The queer romantic energy that runs throughout Apichatpong Weerasethakul’s Tropical Malady (2004) is unlike anything else committed to film – a journey split in two, one reflecting the other, with boundless poetic arousal for its characters that is reached by the metaphysics of the everyday and spirituality of nature. In the first half, a young Thai soldier (Weerasethakul regular Banlop Lomnoi) falls for a country boy, courting him. In the second half, the soldier is chased around the woods by a tiger shaman. Small moments are amplified, and beautifully so, like one scene in particular where our couple goes to the movies that is doubtlessly one of the most deeply felt, cosmic cinema scenes in history. Championed by Tilda Swinton as “one of the very few truly modern filmmakers working today,” no one engages the eroticism of humans and nature with cultural mythos quite like Joe.
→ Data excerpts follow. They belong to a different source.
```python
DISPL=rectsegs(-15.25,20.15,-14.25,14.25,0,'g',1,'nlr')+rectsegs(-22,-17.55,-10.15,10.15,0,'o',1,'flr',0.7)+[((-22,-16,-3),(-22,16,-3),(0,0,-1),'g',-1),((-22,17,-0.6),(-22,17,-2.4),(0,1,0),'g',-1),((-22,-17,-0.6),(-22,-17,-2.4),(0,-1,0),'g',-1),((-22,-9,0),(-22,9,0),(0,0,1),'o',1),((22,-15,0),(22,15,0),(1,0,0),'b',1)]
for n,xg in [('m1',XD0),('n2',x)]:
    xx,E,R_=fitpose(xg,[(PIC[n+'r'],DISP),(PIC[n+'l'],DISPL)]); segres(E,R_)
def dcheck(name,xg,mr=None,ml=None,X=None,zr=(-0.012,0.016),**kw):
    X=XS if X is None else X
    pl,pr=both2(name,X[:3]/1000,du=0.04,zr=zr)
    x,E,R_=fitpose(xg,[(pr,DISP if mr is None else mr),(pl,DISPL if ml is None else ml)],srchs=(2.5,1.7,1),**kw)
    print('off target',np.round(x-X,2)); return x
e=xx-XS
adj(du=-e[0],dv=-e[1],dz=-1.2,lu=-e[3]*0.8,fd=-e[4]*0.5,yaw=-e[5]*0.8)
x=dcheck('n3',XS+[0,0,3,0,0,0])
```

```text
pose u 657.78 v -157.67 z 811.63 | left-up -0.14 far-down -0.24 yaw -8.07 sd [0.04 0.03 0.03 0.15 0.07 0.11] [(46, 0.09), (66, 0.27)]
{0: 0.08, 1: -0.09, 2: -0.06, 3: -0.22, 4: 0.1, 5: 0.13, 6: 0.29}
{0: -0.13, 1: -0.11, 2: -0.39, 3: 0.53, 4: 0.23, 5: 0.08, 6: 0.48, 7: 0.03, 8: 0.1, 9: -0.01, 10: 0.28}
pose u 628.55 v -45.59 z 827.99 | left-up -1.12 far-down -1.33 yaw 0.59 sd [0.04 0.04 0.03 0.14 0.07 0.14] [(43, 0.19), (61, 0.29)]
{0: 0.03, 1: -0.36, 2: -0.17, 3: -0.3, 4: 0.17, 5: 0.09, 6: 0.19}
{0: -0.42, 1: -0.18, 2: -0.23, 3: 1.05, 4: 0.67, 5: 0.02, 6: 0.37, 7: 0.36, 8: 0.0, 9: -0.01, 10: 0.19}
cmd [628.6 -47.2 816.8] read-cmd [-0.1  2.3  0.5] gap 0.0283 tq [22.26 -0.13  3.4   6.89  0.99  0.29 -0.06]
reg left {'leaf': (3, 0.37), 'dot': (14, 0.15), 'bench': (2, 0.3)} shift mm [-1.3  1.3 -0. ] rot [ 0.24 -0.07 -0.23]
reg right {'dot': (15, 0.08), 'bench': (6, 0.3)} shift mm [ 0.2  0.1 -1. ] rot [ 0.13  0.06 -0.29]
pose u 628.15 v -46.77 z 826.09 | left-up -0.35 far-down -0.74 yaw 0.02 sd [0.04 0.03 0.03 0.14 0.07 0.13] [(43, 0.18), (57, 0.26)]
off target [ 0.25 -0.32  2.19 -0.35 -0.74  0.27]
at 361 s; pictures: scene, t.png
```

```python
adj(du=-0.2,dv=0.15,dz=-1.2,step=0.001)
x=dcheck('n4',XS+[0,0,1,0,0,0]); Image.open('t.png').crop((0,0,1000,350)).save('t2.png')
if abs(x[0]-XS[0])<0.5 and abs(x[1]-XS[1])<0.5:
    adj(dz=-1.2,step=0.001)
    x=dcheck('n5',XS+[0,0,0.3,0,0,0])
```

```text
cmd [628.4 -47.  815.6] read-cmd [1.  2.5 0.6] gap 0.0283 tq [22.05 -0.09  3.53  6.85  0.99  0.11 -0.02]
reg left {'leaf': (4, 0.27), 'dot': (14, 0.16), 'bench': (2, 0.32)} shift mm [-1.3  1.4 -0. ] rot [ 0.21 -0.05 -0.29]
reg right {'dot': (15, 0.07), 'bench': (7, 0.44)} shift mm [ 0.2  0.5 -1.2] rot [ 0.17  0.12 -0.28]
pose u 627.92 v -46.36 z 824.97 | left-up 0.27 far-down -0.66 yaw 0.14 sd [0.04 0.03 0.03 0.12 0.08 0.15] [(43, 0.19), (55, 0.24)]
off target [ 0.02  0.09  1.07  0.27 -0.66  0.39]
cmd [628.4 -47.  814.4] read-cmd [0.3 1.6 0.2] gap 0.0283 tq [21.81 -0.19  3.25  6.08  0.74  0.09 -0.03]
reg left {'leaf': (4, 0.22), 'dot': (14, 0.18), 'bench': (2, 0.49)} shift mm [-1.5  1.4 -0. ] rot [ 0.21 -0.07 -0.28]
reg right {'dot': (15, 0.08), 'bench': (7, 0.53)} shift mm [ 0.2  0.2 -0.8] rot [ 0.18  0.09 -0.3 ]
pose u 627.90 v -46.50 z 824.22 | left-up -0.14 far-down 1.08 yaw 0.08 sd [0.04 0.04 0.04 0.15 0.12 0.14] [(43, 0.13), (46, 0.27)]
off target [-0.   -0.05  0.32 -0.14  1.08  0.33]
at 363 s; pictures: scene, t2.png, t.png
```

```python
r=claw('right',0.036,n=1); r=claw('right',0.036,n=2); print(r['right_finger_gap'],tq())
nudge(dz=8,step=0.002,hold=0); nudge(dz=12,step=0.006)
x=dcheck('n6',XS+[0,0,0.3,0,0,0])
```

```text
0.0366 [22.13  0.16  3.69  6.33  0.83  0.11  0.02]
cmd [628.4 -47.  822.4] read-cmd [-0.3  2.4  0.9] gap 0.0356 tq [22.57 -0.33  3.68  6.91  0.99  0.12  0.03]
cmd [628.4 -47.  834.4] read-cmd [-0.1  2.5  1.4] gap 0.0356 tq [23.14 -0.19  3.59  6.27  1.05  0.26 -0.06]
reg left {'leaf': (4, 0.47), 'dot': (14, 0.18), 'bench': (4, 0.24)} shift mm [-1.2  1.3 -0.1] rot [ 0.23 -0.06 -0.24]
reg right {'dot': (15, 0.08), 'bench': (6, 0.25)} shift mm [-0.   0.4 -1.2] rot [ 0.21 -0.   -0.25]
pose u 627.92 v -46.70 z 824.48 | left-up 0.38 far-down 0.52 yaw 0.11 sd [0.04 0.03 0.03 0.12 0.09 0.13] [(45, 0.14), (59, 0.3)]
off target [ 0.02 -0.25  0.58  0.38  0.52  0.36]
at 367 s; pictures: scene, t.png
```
I remember when I first discovered Tsai Ming-liang. I was recommended his films by a friend – and specifically instructed to watch them in chronological order. I complied, and saw his growth as a filmmaker as well the themes that consistently ran through his work: familial relations, alienation and the city, outsider sexuality, water, illness. It took me a while to catch up to his ‘00s output. I Don’t Want to Sleep Alone finds Tsai in his hometown of Malaysia for the first time, and reuniting once again with Lee Kang-sheng. Lee plays two parts here: both injured, both taken care of by another person. While Tsai’s queer sexuality has been prominent and explicit in past films, this one feels a little more gentle, but nevertheless honest and unwavering in its feelings.

Gay Israeli (NY-born) director Eytan Fox rose to prominence with his 2002 feature Yossi & Jagger (above), a romantic drama taking place at the Israeli-Lebanon border where two soldiers fall in love, but that ends fatally for one of them. I personally found the sequel, Yossi (2012), to be even more affecting. Featuring the Western pop music of Bright Eyes, Nada Surf, and Belle & Sebastian, Fox’s The Bubble arrived in 2006. Rarely has cinema offered such a genuine, but also witty and melodramatic take on young people navigating relationships while also trying to live by personal codes of ethics and engage in consciousness raising.

My blind spot of this decade when it comes to LGBT film is João Pedro Rodrigues. His trio of films O Fantasma (2000), Two Drifters (2005), and To Die Like a Man (2009) have been on my to-watch list for years. Some day. Some day soon.